The Mets' Juan Soto singles during the sixth inning against...

The Mets' Juan Soto singles during the sixth inning against the Philadelphia Phillies at Citi Field on Saturday. Credit: Jim McIsaac

There’s the way things were supposed to be and the way they are. That gap often is wide when it comes to the Mets. It’s especially true in this season — Juan Soto’s second in Queens — as things have gone so far off course that the club almost certainly will not be able to find its way back.

The Mets are supposed to be a playoff-bound $380 million behemoth with Soto — a superstar in his prime — the unstoppable force and key to the lineup. That’s not exactly what we’re getting.

Instead, the Mets are in the NL East basement and 13 games under .500 after snapping their seven-game losing streak with a 6-2 win over Philadelphia before 37,338 at Citi Field on Saturday.

And Soto? He is still a superstar in his prime, but he’s the lone standout for an offense that ranks among the worst in baseball, scoring a hair over four runs per game.

Soto was 2-for-3 on Saturday with a run-scoring triple, a single and a walk. His slash line reads .299/.399/.567.

Statistically — and there are always outliers — a player is most productive in his age 26-30 seasons. This is the second of Soto’s prime years, and the second in which a great individual season is going to waste.

Asked if all the dialogue about the team not meeting expectations is obscuring people’s view of Soto’s great season, Mets interim manager Andy Green replied: “It’s a spectacular season. He’s the best player in baseball. It’s special what he does in the batter’s box ... Every at-bat from him is just must-watch TV because he’s just that good.”

The 2025 Mets had the best record in baseball on June 12 (45-24) and then cratered to miss out on the postseason.

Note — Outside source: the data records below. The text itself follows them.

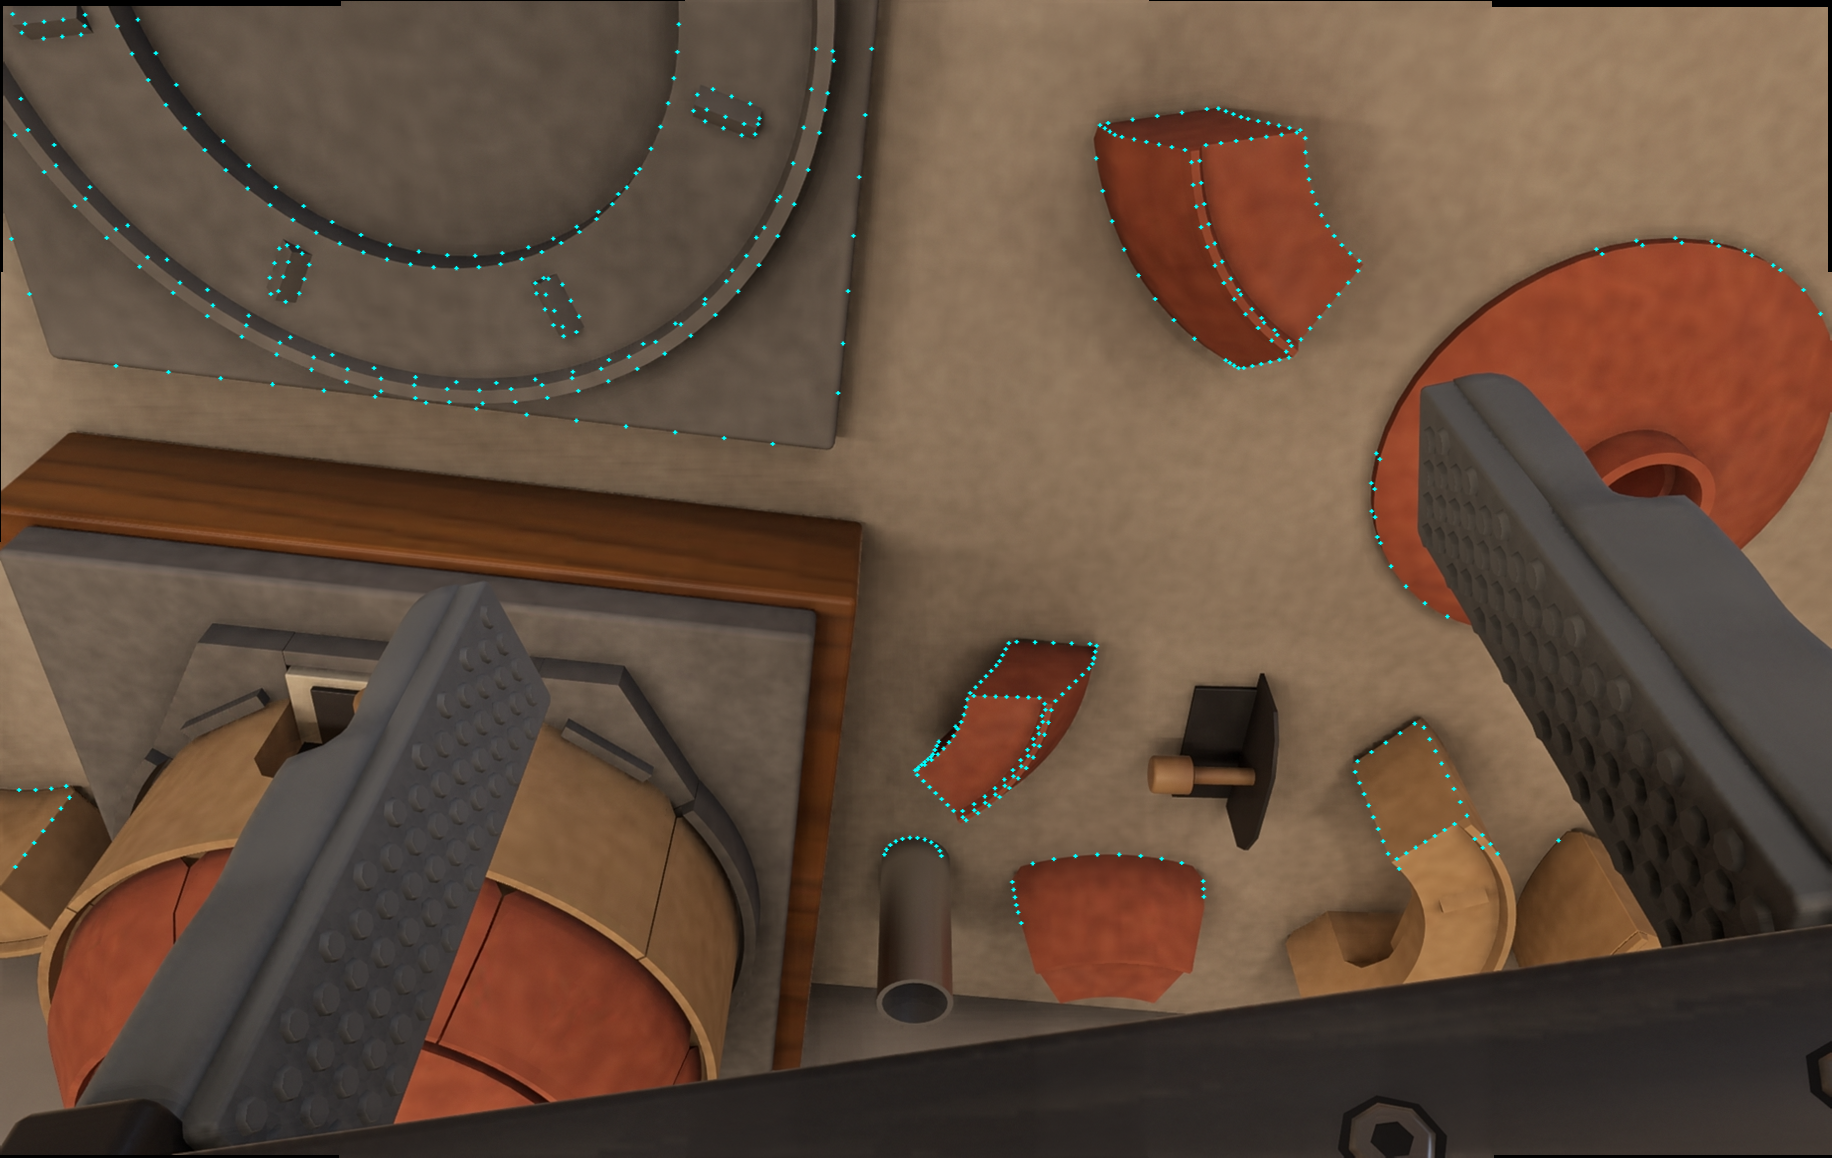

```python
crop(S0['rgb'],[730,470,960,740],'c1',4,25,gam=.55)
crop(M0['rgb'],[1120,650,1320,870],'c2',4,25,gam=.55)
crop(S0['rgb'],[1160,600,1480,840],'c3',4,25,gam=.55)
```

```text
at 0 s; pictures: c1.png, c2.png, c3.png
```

Soto finished with 43 home runs, 105 RBIs and a league-leading 38 stolen bases and finished third in the NL MVP voting.

Barring some sort of fantastic turnaround for this roster of injury-plagued and underperforming players (or both), the Mets will head home at the end of September while MVP votes for their superstar roll in.

Entering play Saturday, Soto ranked third in the National League in OPS (.950) and second in slugging percentage (.557).

At the end of Friday, which began with the dismissal of manager Carlos Mendoza and ended with a 2-1 loss to the Phillies, Soto searched for an answer when asked why a team with so much talent doesn’t win and replied, “I feel like it’s tough ... We just haven’t been coming through in big situations, and that’s kind of the way the game goes. You’ve got to come through in the right moment, the right time.”

He also said: “I would say we’re all trying hard to win ballgames. At the end of the day, this is what they pay us for: to win ballgames out there, to help the team to go to the playoffs and get a championship for the city.”

That’s exactly what Mets owners Steve and Alex Cohen, along with the entire organization, were looking for when they ran a virtual campaign to land Soto when he became a free agent after helping the Yankees reach the 2024 World Series. They felt that the organization’s best chance to fulfill the aspiration of being a sustainable contender was to have Soto playing his best seasons in Queens.

That their record 15-year offer for $765 million was just a shade better than the Yankees’ of 16 years at $760 million didn’t hurt, either.

The interesting and odd thing is that the Mets’ vision for the near future was precisely what Soto said his was after he signed. He made it sound as if he assessed the landscape and felt the Mets had the brightest outlook among his suitors — including the Yankees.

“The Mets are a great organization, and what they’ve done in the past couple of years — showing the ability to keep winning, to keep growing a team, to try to grow a dynasty — it was one of the most important things to me,” Soto said at his introductory news conference. “What I was seeing from the other side was unbelievable. The past and the future this team has, it went a lot into my decision.”

Soto has been the player the Mets sought. They haven’t been the organization he was seeking. In retrospect, his description of the Mets more fits the Yankees’ organization.

The Mets’ 2025 implosion left them home while the Yankees were in the playoffs. As of Saturday, FanGraphs.com gave the Mets a 4.3% chance of making the postseason while the Yankees had a 98.9% chance and an AL-best 27.9% chance of reaching the World Series.

The Mets and Soto are going to have 13 more seasons together when this one is over. It would be a shame to let any more great Soto seasons go to waste.